The Defendants in the HSBC Flood Coverage: Forced Insurance lawsuit contend that the Plaintiffs’ breach of contract claims fail because the Plaintiffs failed to state which specific provisions of the mortgage contract were violated. Plaintiffs counter that the language of the mortgage contract was ambiguous and could not be construed to allow the defendants to violate the plaintiffs’ contract.

Plaintiffs’ attorneys allege that HSBC bank induced them to purchase inflated flood insurance policies. They claim the bank took kickbacks to steer them into these contracts and inflated the premiums.

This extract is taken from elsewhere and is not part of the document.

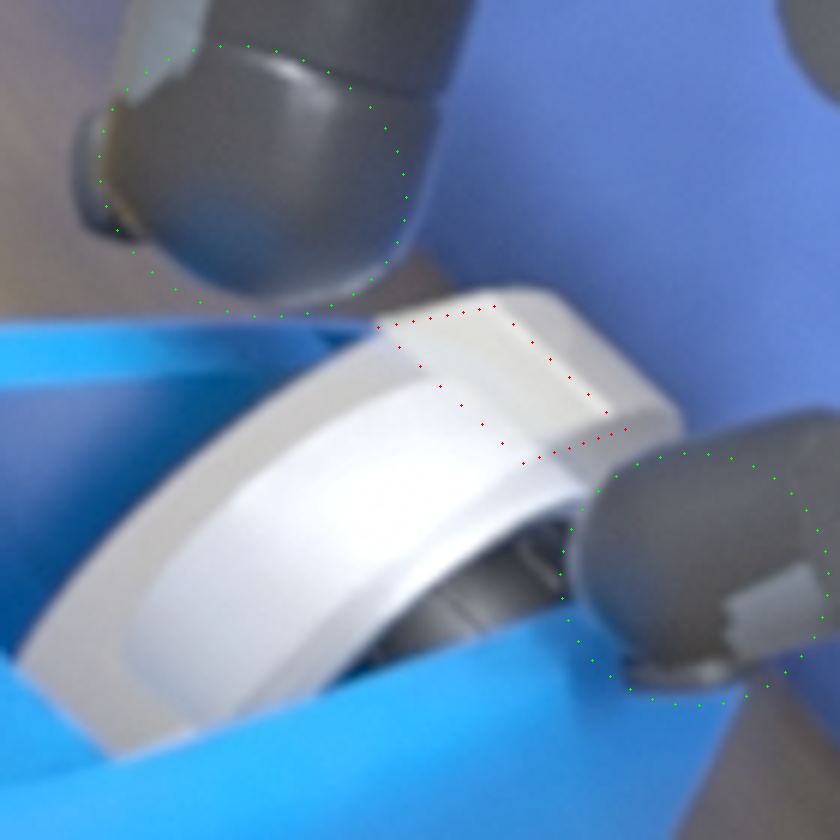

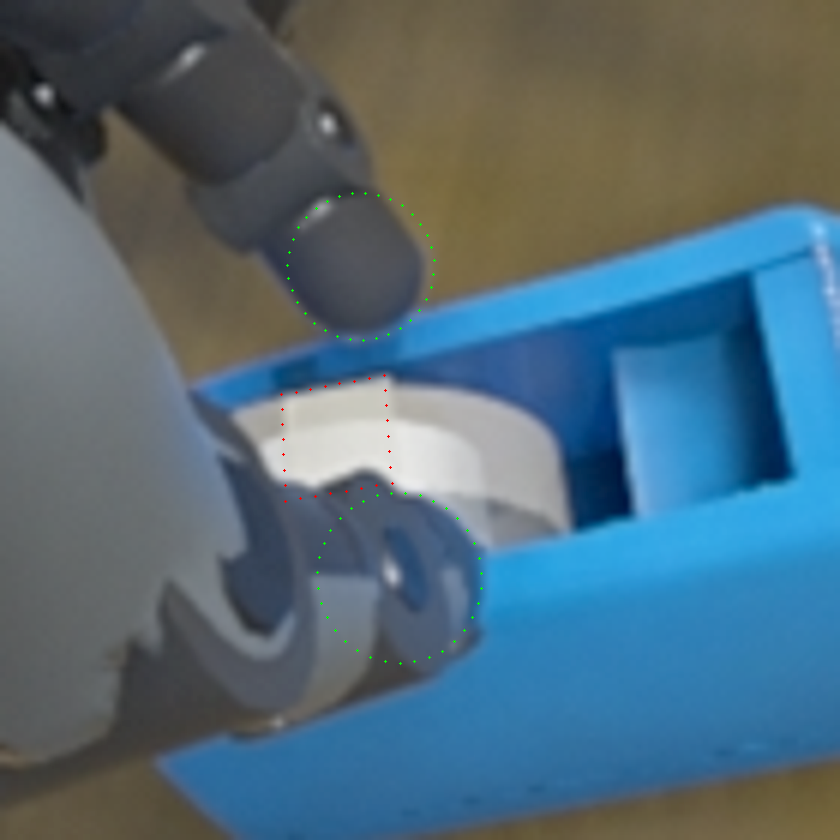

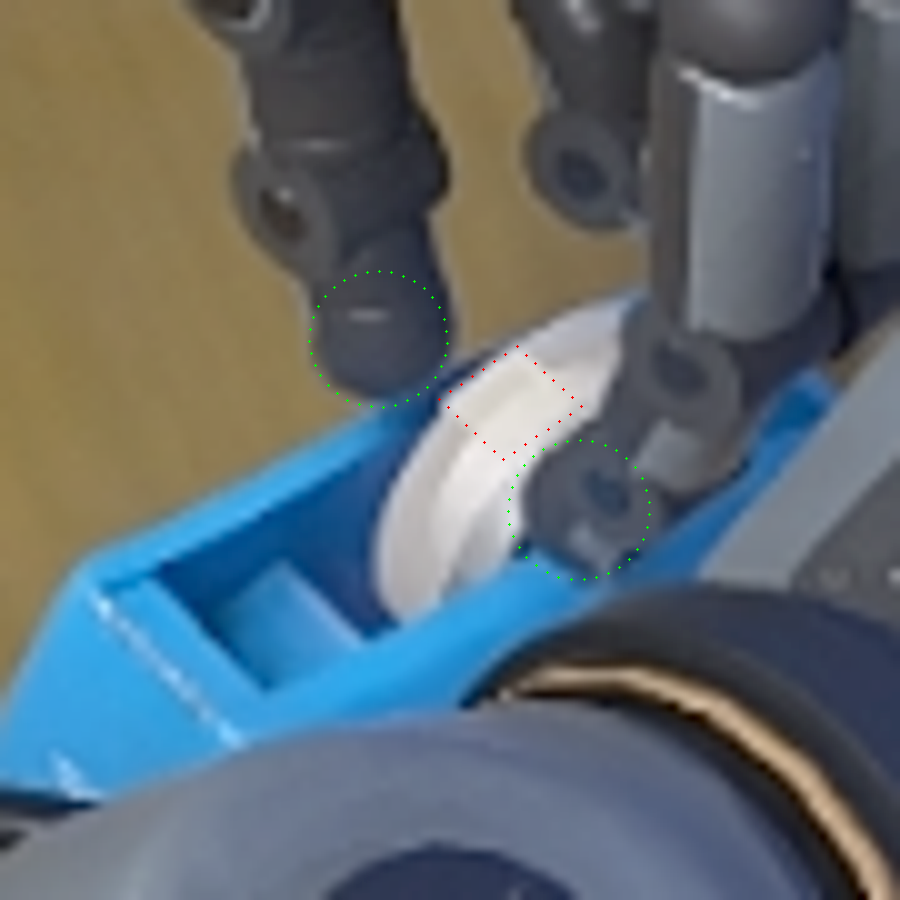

The settlement in the HSBC Flood Coverage: Forced Placed Insurance lawsuit provides monetary compensation to approximately 11,000 homeowners and bans the bank from forcing consumers into higher flood insurance policies.

Plaintiffs allege that HSBC knowingly and unlawfully paid kickbacks, commissions, or other compensation to induce them to purchase force-placed flood insurance policies. In addition, they allegedly improperly backdated force-placed flood insurance policies to inflate premiums even though they covered no risk of loss. This, in turn, violates the New York Deceptive Practices Act.